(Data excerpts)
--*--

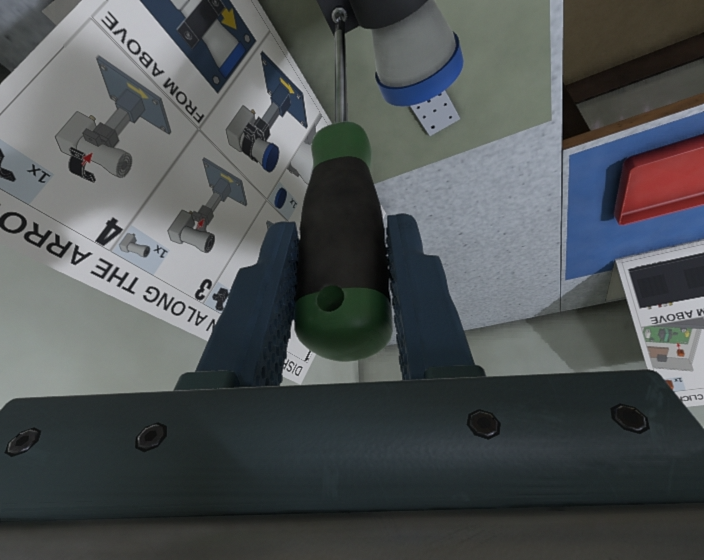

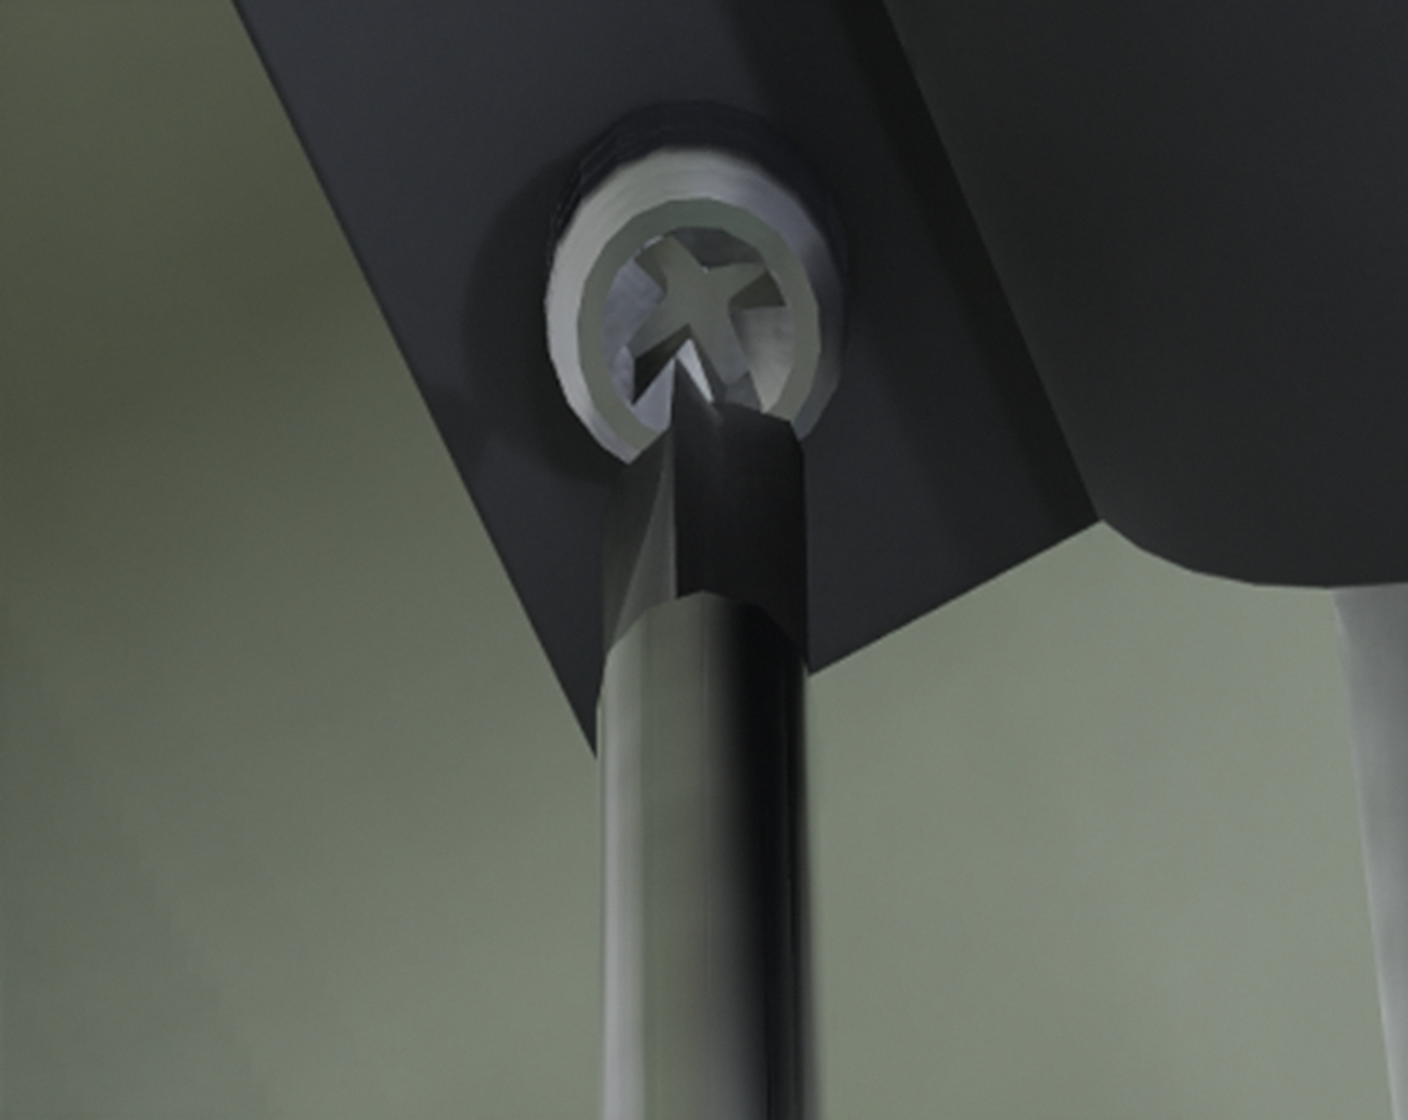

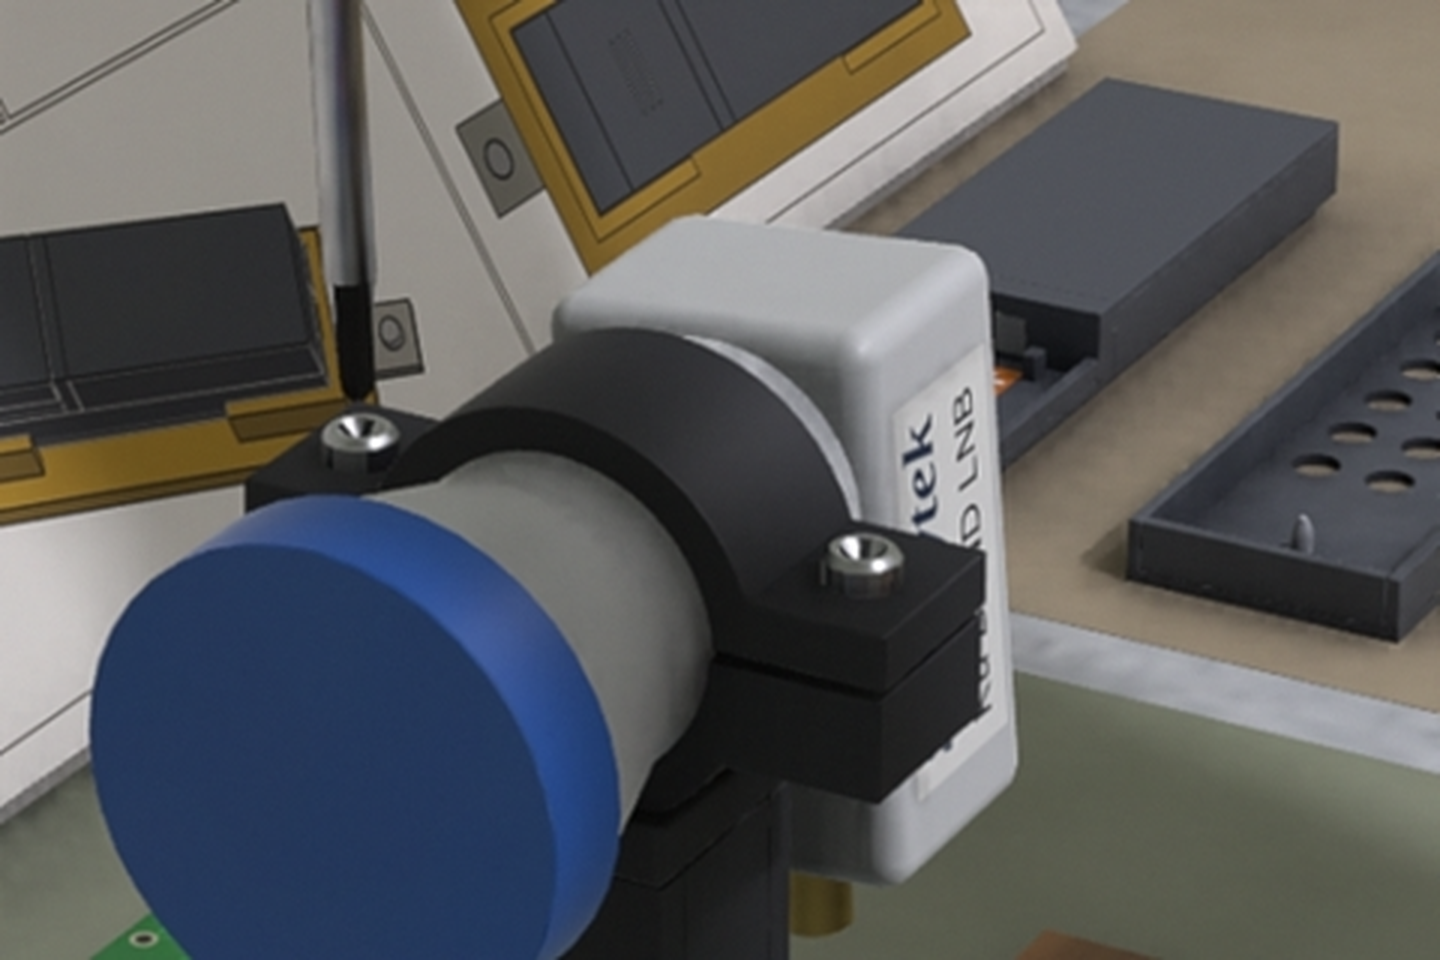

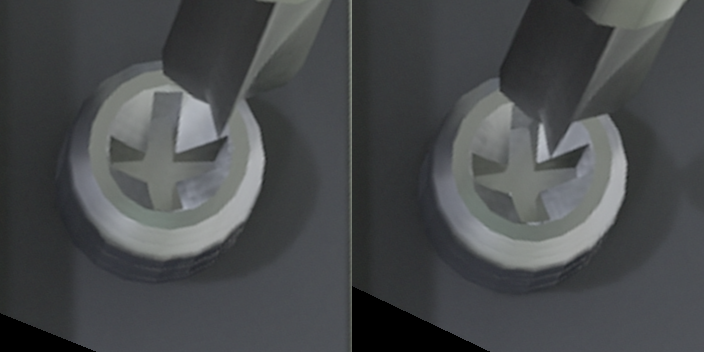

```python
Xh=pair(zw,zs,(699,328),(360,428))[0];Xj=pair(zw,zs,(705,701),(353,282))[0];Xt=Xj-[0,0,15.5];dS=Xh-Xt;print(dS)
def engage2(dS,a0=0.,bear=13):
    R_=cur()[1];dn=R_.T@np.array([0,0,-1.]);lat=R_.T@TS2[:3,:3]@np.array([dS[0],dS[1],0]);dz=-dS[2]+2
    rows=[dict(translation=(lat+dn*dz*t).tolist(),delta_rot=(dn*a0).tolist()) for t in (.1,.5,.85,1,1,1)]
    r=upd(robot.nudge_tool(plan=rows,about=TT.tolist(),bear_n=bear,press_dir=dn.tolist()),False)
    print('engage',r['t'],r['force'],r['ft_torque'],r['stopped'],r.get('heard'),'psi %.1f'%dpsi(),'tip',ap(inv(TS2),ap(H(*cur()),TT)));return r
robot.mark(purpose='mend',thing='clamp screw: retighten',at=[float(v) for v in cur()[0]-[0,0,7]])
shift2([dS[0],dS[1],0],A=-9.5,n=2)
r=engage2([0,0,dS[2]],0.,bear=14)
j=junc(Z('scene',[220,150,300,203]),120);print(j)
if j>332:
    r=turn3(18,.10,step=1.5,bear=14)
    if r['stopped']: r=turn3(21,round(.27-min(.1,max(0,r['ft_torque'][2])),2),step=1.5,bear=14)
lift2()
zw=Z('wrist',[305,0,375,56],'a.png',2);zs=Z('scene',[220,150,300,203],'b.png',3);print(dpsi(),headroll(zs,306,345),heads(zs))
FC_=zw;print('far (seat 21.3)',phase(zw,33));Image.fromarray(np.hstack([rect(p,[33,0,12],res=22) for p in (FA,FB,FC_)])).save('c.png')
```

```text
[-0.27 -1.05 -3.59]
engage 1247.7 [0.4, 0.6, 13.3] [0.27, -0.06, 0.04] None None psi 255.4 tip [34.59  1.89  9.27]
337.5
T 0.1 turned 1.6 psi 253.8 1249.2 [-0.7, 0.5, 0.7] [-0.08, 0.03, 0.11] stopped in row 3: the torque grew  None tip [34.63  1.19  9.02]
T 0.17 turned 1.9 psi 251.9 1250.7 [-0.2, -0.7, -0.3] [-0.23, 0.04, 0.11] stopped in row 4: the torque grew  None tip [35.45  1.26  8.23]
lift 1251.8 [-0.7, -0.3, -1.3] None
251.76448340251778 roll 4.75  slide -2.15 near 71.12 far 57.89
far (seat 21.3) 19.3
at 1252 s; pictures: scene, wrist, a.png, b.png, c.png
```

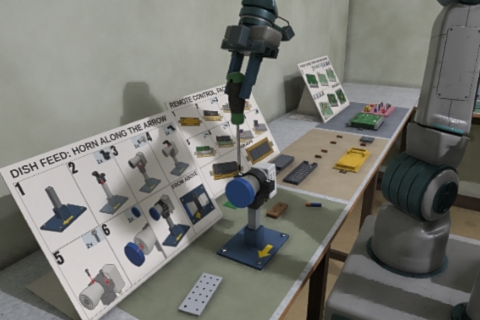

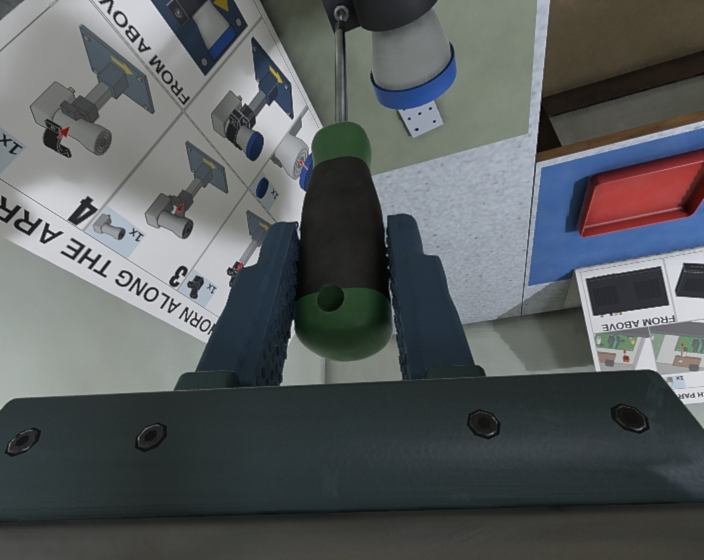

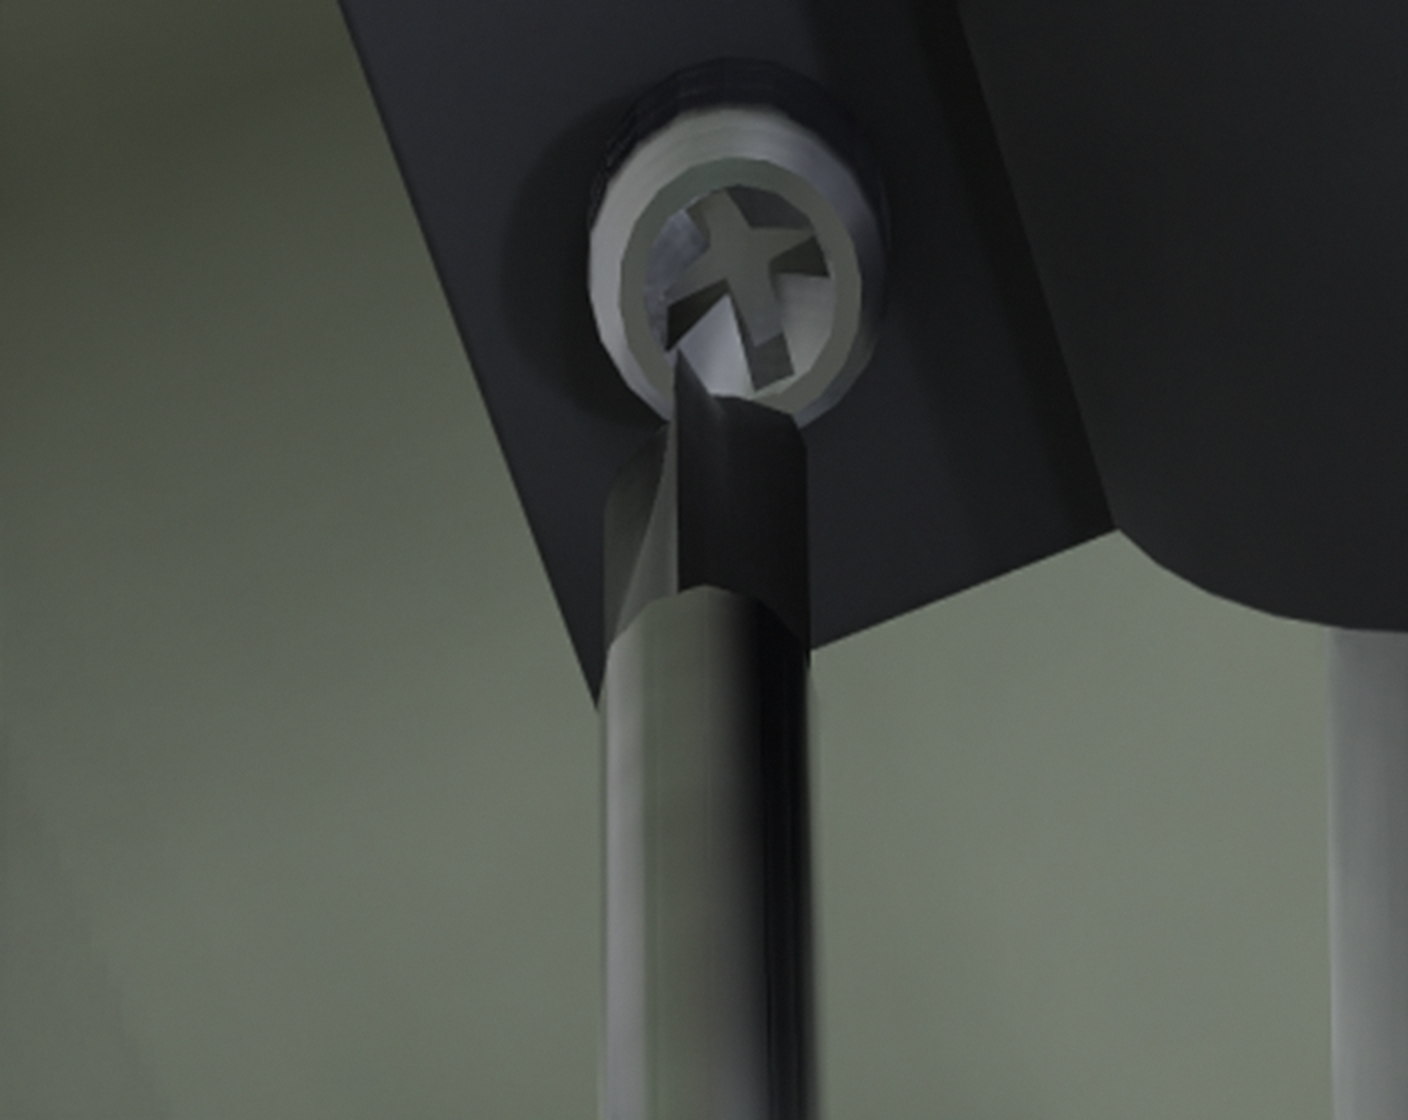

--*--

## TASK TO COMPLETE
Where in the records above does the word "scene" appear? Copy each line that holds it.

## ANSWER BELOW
j=junc(Z('scene',[220,150,300,203]),120);print(j)
zw=Z('wrist',[305,0,375,56],'a.png',2);zs=Z('scene',[220,150,300,203],'b.png',3);print(dpsi(),headroll(zs,306,345),heads(zs))
at 1252 s; pictures: scene, wrist, a.png, b.png, c.png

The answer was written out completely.